Group Actions
Engagement
  • Author Author: Jan Cumps
  • Date Created: Date Created
  • Views 4235 views
  • Likes 6 likes
  • Comments 25 comments
Related
Recommended

Low Voltage Step-Down Converter TPS54A20 - First Check

Jan Cumps

I received an evaluation board for the TPS54A20 DC/DC converter from TI.

This switcher is specific for low voltage designs. The output range is 0.5 - 2 V.

That's a very narrow range. In that range it can deliver 10 A, with a typical input of 12 V.

Efficiency is in the lower-to-mid 80%.

With a switch frequency of 2 MHz (more on that later) it allows for small passive components and a condensed footprint of the whole stepdown module.

 

image

The reason that I want to review this particular converter is because it's a two-phase type.

TI specifies it's in essence a 4 MHz design because of this. I'll validate if that's sales lingo or truth.

 

 

There's a new regulation in the US that stipulates that I have to disclose that I received this board from Texas Instruments. I don't like that. It's none of your business, and anyways, it's not a product review or endorsement. It's the comments and explanation of an interested person.

I don't like to be told by a gouvernment what legal clauses I should put in an amateur blog.

I don't put this disclosure here because I have the intention to comply.

Only to avoid that TI gets sanctioned.

 

Basic Specs

 

The full specs of the converter are available on the TPS54A20 landing page

The parameters are all focused on getting a small-footprint (both pcb real-estate and height) and reasonable efficient conversion from 12 V in to maximum 2 V out.

 

  • Output Voltage Range: 0.5 - 2 V
  • Output Current: 10 A
  • Typical switching frequency: 2 MHz (per phase)
  • Input Voltage Range: 8 - 14V
  • Max. efficiency is just above 90% in the IC datasheet. The evaluation board has a maximum efficiency of 84.7%

 

Because the passives required by the converter are really small, the converter and it's surrounding components can easily be mounted on the underside of a PCB.

On the evaluation board, the tallest components are the two coils. They are MLA-FY12NR22N-M3-RU. They have a height of 1.2 mm.

 

Two-Phase? Series Capacitor?

 

This is the reason why I'm interested in this converter.
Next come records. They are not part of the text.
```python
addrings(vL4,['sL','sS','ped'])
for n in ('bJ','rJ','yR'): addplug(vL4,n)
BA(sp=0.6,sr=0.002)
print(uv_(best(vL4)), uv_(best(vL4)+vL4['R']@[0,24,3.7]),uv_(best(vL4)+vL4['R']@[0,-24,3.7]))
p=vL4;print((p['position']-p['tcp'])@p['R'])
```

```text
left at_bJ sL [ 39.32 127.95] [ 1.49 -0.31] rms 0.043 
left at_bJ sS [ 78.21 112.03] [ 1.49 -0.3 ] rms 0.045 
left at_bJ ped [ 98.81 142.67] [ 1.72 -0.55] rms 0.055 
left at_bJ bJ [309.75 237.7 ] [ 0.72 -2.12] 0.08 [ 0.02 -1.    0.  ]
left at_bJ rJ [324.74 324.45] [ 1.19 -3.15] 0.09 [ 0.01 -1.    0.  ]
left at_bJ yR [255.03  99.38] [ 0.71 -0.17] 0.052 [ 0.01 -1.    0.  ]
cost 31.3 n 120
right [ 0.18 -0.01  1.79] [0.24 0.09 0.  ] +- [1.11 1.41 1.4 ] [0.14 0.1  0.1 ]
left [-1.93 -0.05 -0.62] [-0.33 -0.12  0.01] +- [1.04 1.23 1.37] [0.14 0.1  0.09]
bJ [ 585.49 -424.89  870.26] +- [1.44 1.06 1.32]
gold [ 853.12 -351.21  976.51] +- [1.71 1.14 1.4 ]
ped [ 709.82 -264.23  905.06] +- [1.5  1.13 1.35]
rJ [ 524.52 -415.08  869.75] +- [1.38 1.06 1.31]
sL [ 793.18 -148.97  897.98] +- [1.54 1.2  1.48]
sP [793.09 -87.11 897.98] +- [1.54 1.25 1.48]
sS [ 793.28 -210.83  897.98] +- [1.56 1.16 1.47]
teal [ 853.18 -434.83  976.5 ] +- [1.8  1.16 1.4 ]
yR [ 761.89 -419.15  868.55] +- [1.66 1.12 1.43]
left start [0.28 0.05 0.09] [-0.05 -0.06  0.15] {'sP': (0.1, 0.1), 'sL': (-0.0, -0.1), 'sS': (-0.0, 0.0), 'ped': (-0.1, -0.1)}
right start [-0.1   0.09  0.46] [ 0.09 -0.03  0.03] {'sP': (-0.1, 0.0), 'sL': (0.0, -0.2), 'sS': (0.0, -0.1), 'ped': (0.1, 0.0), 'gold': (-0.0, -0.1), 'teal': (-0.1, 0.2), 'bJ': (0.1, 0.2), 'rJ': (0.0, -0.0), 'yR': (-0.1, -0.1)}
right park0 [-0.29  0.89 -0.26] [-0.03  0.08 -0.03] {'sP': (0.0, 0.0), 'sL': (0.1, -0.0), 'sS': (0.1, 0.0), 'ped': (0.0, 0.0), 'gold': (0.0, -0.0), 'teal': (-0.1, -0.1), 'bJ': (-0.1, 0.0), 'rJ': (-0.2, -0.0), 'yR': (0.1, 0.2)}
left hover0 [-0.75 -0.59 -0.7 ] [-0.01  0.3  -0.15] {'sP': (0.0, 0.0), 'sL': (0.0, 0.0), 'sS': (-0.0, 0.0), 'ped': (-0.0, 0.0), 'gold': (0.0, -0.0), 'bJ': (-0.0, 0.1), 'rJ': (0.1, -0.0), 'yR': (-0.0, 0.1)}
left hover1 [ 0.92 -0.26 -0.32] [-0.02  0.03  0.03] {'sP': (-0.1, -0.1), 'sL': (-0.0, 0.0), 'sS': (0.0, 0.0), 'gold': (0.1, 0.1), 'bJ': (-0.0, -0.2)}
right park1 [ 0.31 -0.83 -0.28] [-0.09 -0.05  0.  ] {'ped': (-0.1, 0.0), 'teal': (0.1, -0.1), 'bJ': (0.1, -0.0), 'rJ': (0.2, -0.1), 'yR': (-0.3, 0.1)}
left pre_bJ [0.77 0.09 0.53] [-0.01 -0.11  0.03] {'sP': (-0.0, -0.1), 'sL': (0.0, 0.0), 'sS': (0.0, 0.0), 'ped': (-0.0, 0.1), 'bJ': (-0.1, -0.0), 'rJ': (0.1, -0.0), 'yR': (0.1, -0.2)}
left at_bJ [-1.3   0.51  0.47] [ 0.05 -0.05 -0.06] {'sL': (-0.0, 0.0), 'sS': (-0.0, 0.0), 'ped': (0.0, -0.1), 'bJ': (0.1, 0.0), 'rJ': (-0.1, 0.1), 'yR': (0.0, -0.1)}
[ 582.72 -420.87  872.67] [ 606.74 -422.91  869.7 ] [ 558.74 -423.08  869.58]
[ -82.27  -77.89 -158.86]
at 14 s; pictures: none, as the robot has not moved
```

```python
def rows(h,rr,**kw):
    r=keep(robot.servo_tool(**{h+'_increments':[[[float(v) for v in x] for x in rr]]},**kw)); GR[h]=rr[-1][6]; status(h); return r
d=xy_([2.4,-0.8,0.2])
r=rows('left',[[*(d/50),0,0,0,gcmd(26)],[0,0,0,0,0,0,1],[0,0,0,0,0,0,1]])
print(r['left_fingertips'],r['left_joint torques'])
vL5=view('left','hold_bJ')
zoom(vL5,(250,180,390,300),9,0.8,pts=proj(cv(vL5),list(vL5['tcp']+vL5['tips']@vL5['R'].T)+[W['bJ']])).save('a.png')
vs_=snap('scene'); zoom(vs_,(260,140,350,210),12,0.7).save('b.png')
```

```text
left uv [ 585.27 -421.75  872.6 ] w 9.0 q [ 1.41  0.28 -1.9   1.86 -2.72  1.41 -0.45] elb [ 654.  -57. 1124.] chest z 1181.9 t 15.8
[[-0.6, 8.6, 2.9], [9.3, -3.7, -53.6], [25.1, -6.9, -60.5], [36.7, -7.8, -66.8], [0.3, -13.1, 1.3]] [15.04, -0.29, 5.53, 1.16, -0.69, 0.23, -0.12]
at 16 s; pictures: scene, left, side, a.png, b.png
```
It's a particular design that splits into two converters that are phase shifted.

 

image

Image from the product landing page

 

The name TI gives to this design is "two-phase, synchronous series capacitor buck converter".
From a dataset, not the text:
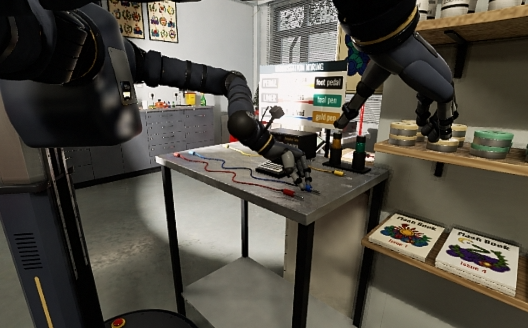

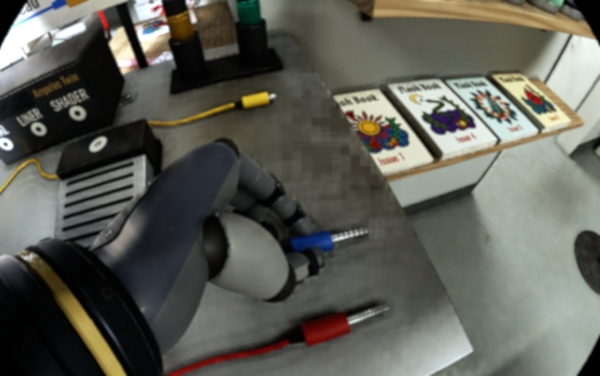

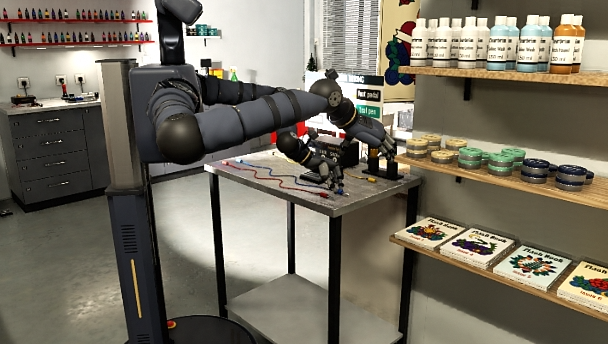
In this design you have one inductor per phase. You can find an explanation of the concept here.

The image below is taken from that link. Check the topology section of the datasheet for a per-phase breakdown of the circuit.

image

 

I can't explain it better than what Paul Pickering tells us in that link.

In essence, the capacitor Ct (the Series Capacitor"), because of where it's positioned in the circuit, has half VIN over it in steady state.
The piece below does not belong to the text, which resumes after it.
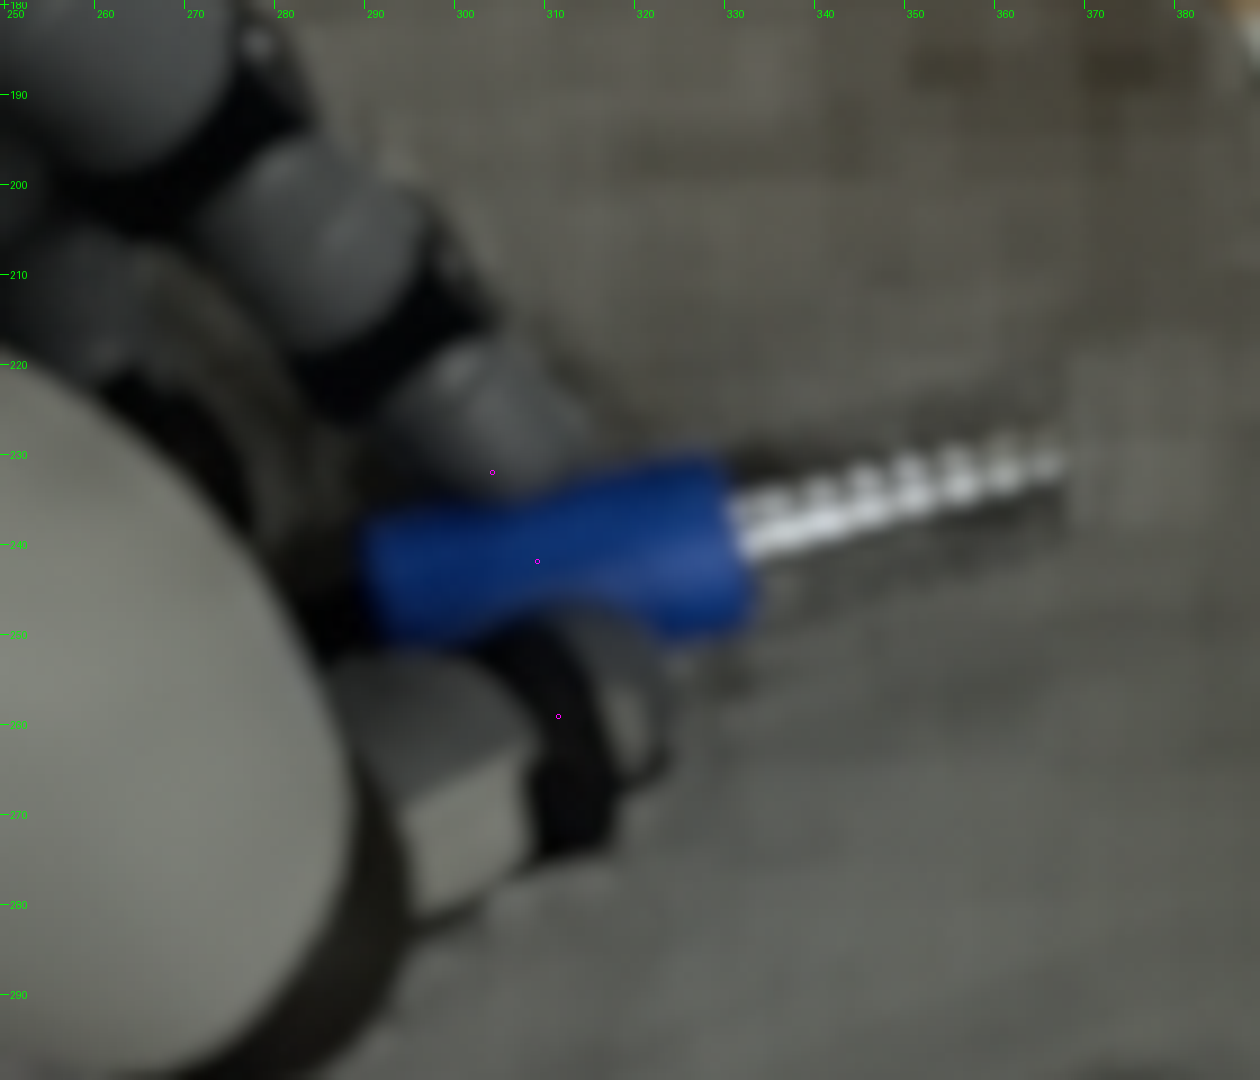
So one component deals with stepping down the input voltage by half, with theoretically no energy loss.

What remains abstracts to two out-of-phase buck converters.

Leave your better explanation of the design in the comments.

 

Evaluation Board Configuration

 

The board is configured for 1.2 V output and 2 MHz switching frequency.

Input voltage is between 9.2 and 14 V, although 9.4 V is required initially to prime the converter.

Below is the schematic of the switching core.

I've left out the output filters and the transient load circuit (this merits a separate blog).

 

image

 

This is virtually the same as the typical application from the datasheet.

The frequency is set by the resistor R1 connected to SS/F SEL. See this table to find out how to translate frequency, soft start time and hiccup (related to overcurrent recovery) time against resistor value.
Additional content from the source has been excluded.